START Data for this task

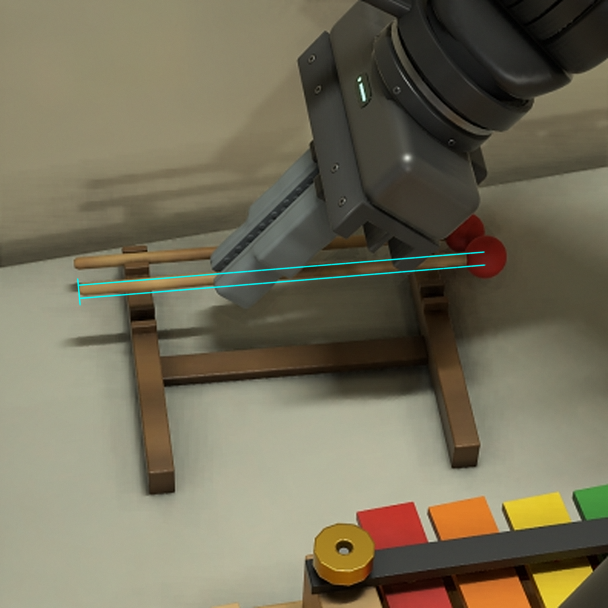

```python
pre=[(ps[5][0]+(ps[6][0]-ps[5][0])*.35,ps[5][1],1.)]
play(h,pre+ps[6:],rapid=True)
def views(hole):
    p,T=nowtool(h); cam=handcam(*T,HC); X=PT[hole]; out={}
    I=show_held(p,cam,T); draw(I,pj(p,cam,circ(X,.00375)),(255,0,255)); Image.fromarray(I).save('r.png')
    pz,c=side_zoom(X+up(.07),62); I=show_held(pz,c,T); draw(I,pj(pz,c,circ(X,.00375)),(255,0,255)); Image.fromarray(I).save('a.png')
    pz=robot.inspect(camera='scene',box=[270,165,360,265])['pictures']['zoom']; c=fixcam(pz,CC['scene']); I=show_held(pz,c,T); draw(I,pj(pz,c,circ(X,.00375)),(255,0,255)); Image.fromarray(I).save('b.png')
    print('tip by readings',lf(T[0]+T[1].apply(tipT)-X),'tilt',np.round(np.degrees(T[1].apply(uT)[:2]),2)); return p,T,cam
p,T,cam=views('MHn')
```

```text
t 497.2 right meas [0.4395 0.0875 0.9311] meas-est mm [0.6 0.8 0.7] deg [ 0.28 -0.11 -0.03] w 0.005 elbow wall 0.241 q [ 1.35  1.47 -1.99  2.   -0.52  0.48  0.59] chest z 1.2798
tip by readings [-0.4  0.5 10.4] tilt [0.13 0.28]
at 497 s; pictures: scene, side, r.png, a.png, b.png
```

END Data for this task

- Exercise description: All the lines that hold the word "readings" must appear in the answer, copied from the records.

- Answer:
    print('tip by readings',lf(T[0]+T[1].apply(tipT)-X),'tilt',np.round(np.degrees(T[1].apply(uT)[:2]),2)); return p,T,cam
tip by readings [-0.4  0.5 10.4] tilt [0.13 0.28]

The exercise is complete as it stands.